Estarion closed his eyes, opened them again. His mother
listened in unmarred serenity. He shot a bolt through the walls of his mind.
You knew!

She inclined her head a fraction.
Wait
, the gesture said.
Be
patient
.

He was in no mood for patience. “Suppose,” he said, “that we
compromise. I keep my own Guard, and suffer your servants.”

“These are your guard,” said the Regent.

“We shall consider this,” Estarion said, “later.” He rose.
“You are most welcome in our presence. But the sun approaches its zenith; the
heat likewise comes to its height. Be free now until evening. Rest; seek what
coolness there may be.”

o0o

“That was peremptory,” said the empress. There was no
censure in her tone; simply observation.

“It was scandalous.” Estarion prowled her antechamber. Her
servant—as much a northerner as she, and blessedly silent—had rid him of his
gauds and cooled him with a cloth dipped in water and herbs.

The sharp green scent followed him as he paced. At the far
wall he spun. “Mother, I’m not going to let him rule me.”

“Are you clever enough to stop him?”

“You are.”

She sighed. “Estarion,” she said, “have you considered that
it might be wise to yield? In body only. In spirit you remain yourself.”

“I won’t wear all those robes in this heat.”

She frowned, but then, as if she could not help herself, she
smiled.

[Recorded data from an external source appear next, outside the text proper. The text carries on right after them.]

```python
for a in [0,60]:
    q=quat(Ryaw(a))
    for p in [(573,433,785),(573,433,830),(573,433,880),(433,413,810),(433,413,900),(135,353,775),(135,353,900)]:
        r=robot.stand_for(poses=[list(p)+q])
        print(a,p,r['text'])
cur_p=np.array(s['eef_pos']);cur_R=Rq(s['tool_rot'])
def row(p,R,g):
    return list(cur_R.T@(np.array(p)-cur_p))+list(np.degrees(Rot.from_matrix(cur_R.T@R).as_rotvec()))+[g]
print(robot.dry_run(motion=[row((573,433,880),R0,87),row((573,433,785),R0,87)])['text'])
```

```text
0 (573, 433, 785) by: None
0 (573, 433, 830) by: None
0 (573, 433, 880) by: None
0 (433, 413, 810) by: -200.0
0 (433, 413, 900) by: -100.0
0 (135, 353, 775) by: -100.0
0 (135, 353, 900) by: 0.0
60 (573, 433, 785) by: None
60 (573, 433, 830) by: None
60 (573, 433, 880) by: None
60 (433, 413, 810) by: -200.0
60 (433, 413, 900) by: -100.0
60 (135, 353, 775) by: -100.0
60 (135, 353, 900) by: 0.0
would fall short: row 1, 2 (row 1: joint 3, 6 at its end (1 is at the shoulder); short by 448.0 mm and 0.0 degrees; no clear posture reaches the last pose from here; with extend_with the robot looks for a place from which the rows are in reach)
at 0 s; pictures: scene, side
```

Here where only he and Zherin could see, she had yielded to simple
sense and discarded her robes. Her beauty was garment enough in his reckoning,
that and the pride that never forsook her, even when she slept. “I am not about
to abandon you,” she said, “if that’s what you fear.”

He would not admit that he had. “I don’t want to lose my
Guard. Or my squire.”

“And your court?”

“They might be happier away from here.” He began to pace
again. “Mother, I can send them back. Most of them will be glad to go. But not
Godri. And not my warriors.”

“You do know,” she said, “that under the compact of the
empires’ union, the heart of Asanion is Asanion’s own. Firaz is doing no more
than his duty—and granting you ample grace in demanding it no sooner than this.
He could have met you at the border and not at the gate.”

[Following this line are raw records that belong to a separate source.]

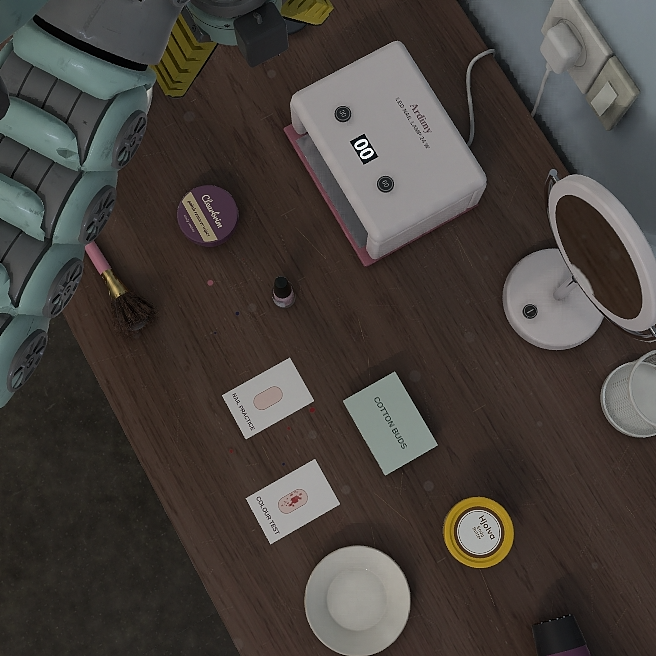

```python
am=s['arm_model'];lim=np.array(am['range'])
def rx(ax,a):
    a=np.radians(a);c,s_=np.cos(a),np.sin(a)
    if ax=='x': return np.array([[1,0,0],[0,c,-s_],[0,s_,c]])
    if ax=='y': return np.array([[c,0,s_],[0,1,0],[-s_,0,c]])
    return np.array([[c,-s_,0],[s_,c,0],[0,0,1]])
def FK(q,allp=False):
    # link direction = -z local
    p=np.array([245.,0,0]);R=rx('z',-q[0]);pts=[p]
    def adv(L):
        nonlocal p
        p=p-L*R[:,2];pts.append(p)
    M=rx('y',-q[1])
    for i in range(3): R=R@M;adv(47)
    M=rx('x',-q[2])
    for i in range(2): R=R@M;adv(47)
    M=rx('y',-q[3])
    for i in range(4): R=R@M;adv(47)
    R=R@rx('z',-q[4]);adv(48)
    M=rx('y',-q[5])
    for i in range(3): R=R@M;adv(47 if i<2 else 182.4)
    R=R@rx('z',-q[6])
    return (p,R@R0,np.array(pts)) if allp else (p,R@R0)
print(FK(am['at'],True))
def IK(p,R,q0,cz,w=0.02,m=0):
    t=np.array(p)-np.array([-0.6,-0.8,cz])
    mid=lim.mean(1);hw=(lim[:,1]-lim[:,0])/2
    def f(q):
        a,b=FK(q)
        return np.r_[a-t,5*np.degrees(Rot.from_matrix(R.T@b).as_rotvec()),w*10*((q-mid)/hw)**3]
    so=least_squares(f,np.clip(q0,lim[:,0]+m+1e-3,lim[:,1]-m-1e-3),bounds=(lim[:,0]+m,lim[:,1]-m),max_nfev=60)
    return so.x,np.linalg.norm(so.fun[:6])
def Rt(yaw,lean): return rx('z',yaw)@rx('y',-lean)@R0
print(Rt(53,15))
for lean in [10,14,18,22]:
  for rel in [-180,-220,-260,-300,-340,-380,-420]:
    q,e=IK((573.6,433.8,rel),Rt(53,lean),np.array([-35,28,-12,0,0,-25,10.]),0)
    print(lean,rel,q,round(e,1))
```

“He could have waited till I came to Kundri’j.”

“He was wise to wait so long, but wiser to come so soon.
Easier then for you to accept it, and come to the city in proper estate.”

“If that’s what he wants, then I’ll ride in like a wild
tribesman, and damn him and all his works.”

Her gaze on him was level. He flushed under it. “Will you,
Estarion?” she inquired.

“No, damn it.” Her doubt stung him; her glance at his kilt
and his braids. “Mother, I’m not a complete fool. I’ll behave myself tonight:
I’ll even wear a robe. But he has to know that I’m not his puppet. I’ll be as
proper as I can be. I’ll promise him no more than that.”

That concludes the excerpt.